Hey guys! So we just published an SEO case study on how we grew Tallyfy (a SaaS company) from 0 to 200k+ organic traffic with zero link-building (purely organic links). We thought you guys would enjoy it. Here are our top 3 lessons from the experience (and a link to the full case study in the comments).
📄 LESSON #1 - USE CONTENT OUTLINES 📄
Most writers are good at creating content. They are, however, not that good at creating SEO content.
See, there's a couple of factors that go into creating good SEO content...
- Matching your content to the search intent. Are you writing about whatever the Googler is looking for?
- Does the content have all the RIGHT information? Meaning, do you cover all the essentials? Do you skip all the irrelevant stuff?
- Is it well-written and engaging?
So, to make sure that your writer gets the job done, you should ALWAYS use content outlines.
An outline is basically a plug-and-play for SEO content. You write down EVERYTHING you want your writer to cover:
- What are the H2 headers?
- What are the H3 headers?
- What kind of examples are they supposed to mention?
- Which LSI keywords should the writer mention?
To see what a well-written outline looks like, check the Docs link in the comments.
⛓️ LESSON #2 - INTERLINK. LIKE. HELL. ⛓️
Proper interlinking can have a very significant impact on your rankings.
How significant, you might ask? Well, for NinjaOutreach, interlinking upped their traffic by over 40%.
Pretty impressive for a simple, on-site fix, right?
Here's how we did interlinking for Tallyfy:
- Pick an article you want to interlink around your blog
- Google its main keyword on your website. E.g. site:tallyfy.com "business process management"
- Go through all the articles and CTRL+F your keyword. Add the link.
- Do the same for synonyms of your keyword. E.g. site:tallyfy.com "bpm" or site:tallyfy.com "manage processes".
👉 LESSON #3 - OPTIMIZE ARTICLE CTRS 👉
Article headlines play a huge role in whether the content is going to rank or not. Here’s how that works…
Let’s say your article is ranked #4 with an average CTR of 20%.
Google benchmarks YOUR average CTR to that of your competition in the same ranking. I.e. your article ranked #4 has a 20% CTR, while your competitors (on the same ranking) would have 12%. This means that your content is more relevant, and hence, should rank higher (as long as other SEO metrics say the same).
So, we kept track of article CTRs through Google Search Console and made adjustments when needed.
Whenever the CTR for any given article was lower than the position-CTR average, we changed the headline, tracked it for 2-4 weeks, and saw whether it had an impact or not.
🔎 FINALLY, ONGOING MONITORING & IMPROVEMENT 🔎
You're never really "done" with SEO. You should always strive to improve your content, get more backlinks, and so on.
Here's part of the checklist we used to make sure that all our top content ranked...

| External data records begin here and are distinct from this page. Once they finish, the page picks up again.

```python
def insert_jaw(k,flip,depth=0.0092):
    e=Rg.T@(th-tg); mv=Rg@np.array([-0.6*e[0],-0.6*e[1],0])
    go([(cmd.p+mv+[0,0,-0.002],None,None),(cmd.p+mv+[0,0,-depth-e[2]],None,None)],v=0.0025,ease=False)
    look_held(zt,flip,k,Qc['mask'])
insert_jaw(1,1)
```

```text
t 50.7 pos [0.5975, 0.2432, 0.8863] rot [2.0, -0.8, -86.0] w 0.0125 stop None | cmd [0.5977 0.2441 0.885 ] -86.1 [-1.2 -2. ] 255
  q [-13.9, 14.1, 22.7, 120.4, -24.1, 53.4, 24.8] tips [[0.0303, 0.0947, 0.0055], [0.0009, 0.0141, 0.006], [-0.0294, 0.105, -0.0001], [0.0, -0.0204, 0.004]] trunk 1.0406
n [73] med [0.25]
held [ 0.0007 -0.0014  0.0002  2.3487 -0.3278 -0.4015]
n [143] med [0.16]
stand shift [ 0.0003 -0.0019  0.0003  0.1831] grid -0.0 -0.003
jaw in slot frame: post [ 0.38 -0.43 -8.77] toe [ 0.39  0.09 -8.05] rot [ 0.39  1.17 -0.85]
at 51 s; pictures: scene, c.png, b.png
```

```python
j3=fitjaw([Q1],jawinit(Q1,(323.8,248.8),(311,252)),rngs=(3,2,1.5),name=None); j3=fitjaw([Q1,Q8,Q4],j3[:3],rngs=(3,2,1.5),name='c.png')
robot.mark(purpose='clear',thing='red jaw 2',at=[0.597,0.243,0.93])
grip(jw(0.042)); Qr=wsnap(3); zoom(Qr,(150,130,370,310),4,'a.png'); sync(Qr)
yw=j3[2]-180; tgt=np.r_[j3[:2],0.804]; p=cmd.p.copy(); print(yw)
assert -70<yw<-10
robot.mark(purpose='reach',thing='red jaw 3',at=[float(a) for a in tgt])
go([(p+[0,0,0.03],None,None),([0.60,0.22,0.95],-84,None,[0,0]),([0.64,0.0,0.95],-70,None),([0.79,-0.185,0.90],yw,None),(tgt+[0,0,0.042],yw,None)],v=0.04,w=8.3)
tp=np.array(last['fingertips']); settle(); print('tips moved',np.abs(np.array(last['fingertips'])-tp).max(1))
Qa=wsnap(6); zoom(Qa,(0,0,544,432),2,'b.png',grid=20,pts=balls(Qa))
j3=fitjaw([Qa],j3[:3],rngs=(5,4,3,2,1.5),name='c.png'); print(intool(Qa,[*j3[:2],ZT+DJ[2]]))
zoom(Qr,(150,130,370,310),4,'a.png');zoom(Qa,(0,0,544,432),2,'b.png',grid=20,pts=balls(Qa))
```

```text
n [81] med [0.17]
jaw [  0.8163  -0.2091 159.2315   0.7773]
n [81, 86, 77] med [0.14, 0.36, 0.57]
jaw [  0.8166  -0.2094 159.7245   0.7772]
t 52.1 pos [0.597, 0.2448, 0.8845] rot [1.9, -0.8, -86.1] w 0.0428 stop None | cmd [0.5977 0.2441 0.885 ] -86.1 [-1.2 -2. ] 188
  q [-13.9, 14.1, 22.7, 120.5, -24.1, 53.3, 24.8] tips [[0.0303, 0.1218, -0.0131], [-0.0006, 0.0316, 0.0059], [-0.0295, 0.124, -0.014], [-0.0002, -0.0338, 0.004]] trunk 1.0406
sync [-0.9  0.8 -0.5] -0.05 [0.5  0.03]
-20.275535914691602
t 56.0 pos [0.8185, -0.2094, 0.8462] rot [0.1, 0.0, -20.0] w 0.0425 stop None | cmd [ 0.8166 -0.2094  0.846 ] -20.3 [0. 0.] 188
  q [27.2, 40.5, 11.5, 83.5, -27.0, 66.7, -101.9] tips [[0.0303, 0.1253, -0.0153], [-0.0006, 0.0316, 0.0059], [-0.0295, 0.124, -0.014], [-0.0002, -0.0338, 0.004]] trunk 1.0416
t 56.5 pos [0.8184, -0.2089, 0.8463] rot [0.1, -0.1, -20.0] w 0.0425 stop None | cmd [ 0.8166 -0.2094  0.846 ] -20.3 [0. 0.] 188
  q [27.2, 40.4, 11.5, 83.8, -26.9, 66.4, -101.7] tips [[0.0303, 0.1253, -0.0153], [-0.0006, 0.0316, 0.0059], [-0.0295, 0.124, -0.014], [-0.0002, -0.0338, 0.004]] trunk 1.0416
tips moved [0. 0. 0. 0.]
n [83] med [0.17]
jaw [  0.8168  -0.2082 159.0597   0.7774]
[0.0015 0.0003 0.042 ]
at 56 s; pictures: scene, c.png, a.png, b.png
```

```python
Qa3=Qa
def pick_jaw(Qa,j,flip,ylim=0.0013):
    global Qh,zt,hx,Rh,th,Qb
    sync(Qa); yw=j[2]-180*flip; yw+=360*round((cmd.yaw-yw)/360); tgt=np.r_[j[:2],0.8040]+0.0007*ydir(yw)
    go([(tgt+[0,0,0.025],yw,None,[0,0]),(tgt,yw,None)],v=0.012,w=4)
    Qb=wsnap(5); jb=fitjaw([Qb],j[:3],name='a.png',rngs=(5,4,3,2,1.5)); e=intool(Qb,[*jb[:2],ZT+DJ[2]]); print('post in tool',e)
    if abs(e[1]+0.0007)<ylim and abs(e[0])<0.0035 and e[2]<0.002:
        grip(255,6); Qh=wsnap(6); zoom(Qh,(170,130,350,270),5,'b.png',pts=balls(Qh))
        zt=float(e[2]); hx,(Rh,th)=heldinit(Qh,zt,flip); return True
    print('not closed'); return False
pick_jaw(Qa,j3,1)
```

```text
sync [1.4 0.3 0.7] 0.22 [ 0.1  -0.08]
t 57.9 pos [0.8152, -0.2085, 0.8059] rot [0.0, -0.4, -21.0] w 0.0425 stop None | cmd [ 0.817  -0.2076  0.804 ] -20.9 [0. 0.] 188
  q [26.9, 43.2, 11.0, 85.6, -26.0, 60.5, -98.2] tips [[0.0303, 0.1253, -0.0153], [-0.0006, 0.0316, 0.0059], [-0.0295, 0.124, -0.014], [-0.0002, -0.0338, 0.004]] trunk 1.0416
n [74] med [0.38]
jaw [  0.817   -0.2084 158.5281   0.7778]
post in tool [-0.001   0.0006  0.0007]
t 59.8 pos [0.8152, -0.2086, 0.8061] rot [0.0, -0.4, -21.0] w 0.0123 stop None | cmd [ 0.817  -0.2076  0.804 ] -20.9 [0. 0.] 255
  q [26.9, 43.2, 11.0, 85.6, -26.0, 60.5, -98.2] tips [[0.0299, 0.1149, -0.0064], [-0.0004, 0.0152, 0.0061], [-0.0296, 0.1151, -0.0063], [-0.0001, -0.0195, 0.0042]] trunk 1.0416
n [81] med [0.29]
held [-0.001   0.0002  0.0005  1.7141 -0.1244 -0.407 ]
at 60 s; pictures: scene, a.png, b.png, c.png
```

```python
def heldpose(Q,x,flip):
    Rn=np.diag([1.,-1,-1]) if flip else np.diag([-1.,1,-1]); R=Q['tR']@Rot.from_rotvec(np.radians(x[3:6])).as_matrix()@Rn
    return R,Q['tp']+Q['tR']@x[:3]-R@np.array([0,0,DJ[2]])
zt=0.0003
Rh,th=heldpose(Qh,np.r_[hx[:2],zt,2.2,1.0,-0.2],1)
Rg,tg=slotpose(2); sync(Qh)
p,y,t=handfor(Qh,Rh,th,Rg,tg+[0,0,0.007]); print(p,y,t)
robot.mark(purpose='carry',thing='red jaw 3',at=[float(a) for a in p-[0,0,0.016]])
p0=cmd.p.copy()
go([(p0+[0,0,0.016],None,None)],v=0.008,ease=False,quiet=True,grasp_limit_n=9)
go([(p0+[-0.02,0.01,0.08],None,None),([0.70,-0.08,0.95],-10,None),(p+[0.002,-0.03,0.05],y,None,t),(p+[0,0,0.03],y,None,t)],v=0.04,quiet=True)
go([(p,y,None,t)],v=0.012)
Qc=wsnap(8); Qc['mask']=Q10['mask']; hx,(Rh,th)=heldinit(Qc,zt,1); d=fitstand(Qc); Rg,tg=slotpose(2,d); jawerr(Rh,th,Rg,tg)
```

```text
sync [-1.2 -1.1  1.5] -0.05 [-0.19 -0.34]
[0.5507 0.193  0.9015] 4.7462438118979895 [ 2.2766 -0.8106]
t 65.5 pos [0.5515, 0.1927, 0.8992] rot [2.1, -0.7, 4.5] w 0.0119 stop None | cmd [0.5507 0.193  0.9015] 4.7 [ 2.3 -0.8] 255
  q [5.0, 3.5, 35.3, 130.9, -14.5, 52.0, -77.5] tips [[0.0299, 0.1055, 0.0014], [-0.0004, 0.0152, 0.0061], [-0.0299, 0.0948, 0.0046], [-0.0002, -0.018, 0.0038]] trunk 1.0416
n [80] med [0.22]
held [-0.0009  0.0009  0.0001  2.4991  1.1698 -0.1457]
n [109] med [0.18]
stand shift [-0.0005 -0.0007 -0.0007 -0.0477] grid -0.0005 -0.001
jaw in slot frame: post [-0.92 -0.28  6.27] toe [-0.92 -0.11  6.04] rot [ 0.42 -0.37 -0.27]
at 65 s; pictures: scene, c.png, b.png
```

- Is the content as comprehensive as it could be? Is there anything we could add?
- Is the content matching the keyword it's supposed to rank on?
- Is the content interlinked across the website?
- Is the article headline “clickable?"
- Does it have the right amount/quality of backlinks? If the competition has 500+ on a page, and we have 2, we’re probably not going to rank.